Retrieval Flashcards
What is tip of the tongue state? and ‘tip of the finger’?
- Tip-of-the-tongue state: a feeling that one knows a response yet is unable to produce it
A similar phenomenon (‘tip of the finger’) has also been reported in sign language users
What is retrieval?
- A progression from one or more retrieval cues to a target memory trace through associative connections
- The aim is to make the target available
What is the target memory trace?
The particular memory we are searching for
What are retrieval cues?
Bits of information about the target memory that guide the search
What are associations?
- Bonds that link together items in memory
- Vary in strength (e.g. banana would be more likely to have a stronger association with ‘fruit’ than ‘guava’)
What is the activation level?
- The internal state of a memory, reflecting its level of excitement
- Determines accessibility of the item
- Increases when
§ Something related to the memory is encountered - Persists for some time
What is spreading activation?
- The automatic transmission of ‘energy’ from one memory to related items via associations
- Proportional to the strength of connections
What is pattern completion?
- Retrieval: reinstatement (via spreading activation) of features that represent a memory
- Features, provided as cues, will spread activation to other features, completing the missing components
Pattern completion = the process by which spreading activation from a set of cues leads to the reinstatement of a memory
What sort of mechanism is pattern completion regarded as?

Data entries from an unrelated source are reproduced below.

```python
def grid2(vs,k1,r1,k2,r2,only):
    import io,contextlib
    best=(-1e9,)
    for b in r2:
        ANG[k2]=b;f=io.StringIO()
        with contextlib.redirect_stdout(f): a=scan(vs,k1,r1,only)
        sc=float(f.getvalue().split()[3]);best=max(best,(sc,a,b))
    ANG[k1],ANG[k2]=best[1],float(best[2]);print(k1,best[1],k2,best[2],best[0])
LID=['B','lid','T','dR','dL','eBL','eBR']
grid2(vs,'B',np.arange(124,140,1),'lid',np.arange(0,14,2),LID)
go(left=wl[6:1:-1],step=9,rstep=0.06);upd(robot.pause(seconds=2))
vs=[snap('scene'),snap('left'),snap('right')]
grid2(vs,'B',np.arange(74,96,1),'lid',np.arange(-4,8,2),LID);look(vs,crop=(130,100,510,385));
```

Pattern completion is regarded as a hippocampal mechanism
What are factors determining retrieval success?
- Attention to cues
- Relevance of cues
- Cue-target associative strength
- Number of cues
- Strength of target memory
- Retrieval strategy
- Retrieval mode
What does reduced attention to a cue do in terms of retrieval?
Reduced attention to a cue impairs its ability to guide retrieval
When does a secondary task reduce memory performance during retrieval?
Ø Related to the primary task
Ø Demands a lot of attention
This is called dividing attention
Does divided attention have a larger effect when tested with recall or recognition?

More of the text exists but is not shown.